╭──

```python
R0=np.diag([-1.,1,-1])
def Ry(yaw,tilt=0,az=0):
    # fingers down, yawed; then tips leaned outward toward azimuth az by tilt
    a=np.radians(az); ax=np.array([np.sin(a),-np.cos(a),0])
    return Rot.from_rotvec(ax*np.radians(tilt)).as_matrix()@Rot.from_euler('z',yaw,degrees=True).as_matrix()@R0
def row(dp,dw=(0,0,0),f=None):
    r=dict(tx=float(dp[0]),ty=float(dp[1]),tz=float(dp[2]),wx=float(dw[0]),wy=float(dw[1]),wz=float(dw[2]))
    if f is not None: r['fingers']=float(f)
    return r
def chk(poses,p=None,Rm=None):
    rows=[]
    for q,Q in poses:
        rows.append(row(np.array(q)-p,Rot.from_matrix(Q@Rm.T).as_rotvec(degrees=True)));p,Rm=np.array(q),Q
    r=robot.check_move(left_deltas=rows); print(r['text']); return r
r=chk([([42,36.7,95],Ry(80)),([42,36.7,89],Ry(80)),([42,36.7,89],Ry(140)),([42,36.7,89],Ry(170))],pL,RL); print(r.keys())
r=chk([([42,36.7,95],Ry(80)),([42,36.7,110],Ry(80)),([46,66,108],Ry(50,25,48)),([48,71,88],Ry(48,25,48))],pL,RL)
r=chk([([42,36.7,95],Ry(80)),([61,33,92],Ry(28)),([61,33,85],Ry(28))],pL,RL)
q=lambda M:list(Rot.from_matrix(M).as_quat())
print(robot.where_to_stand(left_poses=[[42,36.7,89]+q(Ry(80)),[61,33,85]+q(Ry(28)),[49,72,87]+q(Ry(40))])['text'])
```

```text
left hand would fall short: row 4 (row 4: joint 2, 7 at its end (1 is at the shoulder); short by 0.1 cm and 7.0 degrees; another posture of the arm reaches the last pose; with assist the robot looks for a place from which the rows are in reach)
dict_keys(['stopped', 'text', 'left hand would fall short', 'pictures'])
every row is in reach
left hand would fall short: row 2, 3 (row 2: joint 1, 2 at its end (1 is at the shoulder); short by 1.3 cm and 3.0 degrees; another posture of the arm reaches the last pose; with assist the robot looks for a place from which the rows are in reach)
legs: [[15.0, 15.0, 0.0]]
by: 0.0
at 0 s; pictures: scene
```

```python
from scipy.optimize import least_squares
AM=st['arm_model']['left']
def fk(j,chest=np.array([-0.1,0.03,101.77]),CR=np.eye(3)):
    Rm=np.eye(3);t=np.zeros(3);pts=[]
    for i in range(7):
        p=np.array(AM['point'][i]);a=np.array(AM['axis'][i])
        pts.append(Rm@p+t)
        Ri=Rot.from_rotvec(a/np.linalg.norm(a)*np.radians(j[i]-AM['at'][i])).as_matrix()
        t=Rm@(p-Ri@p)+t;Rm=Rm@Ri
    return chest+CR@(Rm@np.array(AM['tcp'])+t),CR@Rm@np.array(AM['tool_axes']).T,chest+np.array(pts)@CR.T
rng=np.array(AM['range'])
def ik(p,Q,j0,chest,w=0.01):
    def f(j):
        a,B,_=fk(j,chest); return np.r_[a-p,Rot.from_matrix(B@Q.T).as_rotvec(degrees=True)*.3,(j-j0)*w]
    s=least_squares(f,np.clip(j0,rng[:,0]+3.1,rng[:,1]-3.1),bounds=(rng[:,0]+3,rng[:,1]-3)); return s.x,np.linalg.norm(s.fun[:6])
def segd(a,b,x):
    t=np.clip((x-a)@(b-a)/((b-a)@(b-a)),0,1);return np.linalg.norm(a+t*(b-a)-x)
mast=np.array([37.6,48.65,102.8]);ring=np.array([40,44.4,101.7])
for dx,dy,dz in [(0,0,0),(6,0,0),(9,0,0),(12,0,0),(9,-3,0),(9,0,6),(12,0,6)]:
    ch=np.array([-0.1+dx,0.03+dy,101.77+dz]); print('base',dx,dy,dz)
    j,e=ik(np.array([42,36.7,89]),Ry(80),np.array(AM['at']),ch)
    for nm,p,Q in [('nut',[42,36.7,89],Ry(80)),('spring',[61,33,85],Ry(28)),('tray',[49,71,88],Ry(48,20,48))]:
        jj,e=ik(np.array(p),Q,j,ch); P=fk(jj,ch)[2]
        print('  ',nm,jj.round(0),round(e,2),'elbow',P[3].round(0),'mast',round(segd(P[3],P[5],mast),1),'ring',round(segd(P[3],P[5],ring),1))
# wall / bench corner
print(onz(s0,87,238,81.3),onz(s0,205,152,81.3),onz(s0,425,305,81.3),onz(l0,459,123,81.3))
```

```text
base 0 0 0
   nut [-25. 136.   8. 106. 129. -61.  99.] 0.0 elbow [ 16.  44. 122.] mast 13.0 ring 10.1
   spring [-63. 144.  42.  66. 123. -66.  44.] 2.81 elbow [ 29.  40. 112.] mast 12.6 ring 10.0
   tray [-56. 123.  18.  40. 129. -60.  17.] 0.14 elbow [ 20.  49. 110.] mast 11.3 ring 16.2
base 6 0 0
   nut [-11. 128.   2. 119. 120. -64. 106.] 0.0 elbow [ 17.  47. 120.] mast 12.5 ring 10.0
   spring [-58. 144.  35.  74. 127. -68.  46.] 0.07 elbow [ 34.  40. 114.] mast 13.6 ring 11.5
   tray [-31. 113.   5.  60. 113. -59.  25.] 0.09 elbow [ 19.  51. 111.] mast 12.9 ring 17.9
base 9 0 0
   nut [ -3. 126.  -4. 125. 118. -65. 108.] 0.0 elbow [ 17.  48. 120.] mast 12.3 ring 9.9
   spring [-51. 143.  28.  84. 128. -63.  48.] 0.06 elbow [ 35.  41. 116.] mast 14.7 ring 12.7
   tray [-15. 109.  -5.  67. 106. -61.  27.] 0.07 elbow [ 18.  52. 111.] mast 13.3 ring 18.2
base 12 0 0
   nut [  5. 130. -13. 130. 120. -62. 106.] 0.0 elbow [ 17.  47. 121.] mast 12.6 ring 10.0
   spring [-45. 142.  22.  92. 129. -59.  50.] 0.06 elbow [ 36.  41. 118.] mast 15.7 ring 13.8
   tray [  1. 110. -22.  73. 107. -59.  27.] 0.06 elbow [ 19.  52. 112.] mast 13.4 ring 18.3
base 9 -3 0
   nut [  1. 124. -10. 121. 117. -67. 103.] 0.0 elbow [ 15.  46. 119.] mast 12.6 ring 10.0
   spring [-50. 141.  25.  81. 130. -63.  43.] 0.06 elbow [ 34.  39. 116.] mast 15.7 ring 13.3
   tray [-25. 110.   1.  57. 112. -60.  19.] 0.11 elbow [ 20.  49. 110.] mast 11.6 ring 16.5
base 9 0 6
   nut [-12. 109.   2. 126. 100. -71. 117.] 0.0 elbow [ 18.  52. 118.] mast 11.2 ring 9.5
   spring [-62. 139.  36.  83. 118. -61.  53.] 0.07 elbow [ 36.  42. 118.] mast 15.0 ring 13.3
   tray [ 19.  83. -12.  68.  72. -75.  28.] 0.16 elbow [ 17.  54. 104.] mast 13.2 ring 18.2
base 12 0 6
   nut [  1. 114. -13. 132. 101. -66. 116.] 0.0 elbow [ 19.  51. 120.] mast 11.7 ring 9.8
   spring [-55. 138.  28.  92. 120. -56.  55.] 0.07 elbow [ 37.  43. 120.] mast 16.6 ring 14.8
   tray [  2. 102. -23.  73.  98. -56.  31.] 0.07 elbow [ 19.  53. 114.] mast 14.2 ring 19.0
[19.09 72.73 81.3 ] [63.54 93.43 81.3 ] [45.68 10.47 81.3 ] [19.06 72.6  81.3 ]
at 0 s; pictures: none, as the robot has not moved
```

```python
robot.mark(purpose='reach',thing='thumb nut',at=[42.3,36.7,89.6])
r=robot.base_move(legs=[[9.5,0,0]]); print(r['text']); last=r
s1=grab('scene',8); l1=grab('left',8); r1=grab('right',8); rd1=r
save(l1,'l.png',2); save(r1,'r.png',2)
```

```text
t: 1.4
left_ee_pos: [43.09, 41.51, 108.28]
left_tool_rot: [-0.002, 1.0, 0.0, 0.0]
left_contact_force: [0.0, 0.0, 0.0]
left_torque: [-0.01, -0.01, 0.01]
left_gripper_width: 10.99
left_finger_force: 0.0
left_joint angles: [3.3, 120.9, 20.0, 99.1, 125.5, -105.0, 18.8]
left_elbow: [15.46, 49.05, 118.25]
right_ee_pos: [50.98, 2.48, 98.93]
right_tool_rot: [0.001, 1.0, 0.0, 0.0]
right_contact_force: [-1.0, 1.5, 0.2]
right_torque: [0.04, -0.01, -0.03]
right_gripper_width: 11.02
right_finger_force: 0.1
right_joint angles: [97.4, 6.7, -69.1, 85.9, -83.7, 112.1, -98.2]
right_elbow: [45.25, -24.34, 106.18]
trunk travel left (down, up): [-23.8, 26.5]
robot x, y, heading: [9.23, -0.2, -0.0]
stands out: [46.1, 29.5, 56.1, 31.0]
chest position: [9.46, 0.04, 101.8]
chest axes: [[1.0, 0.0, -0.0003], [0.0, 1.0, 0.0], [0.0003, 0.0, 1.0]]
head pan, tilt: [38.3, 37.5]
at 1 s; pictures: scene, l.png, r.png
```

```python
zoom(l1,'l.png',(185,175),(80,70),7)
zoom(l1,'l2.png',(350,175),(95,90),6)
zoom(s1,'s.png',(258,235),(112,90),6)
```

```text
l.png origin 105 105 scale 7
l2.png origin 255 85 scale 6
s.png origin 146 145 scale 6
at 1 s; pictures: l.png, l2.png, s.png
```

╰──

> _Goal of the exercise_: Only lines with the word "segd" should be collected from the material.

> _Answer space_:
def segd(a,b,x):
        print('  ',nm,jj.round(0),round(e,2),'elbow',P[3].round(0),'mast',round(segd(P[3],P[5],mast),1),'ring',round(segd(P[3],P[5],ring),1))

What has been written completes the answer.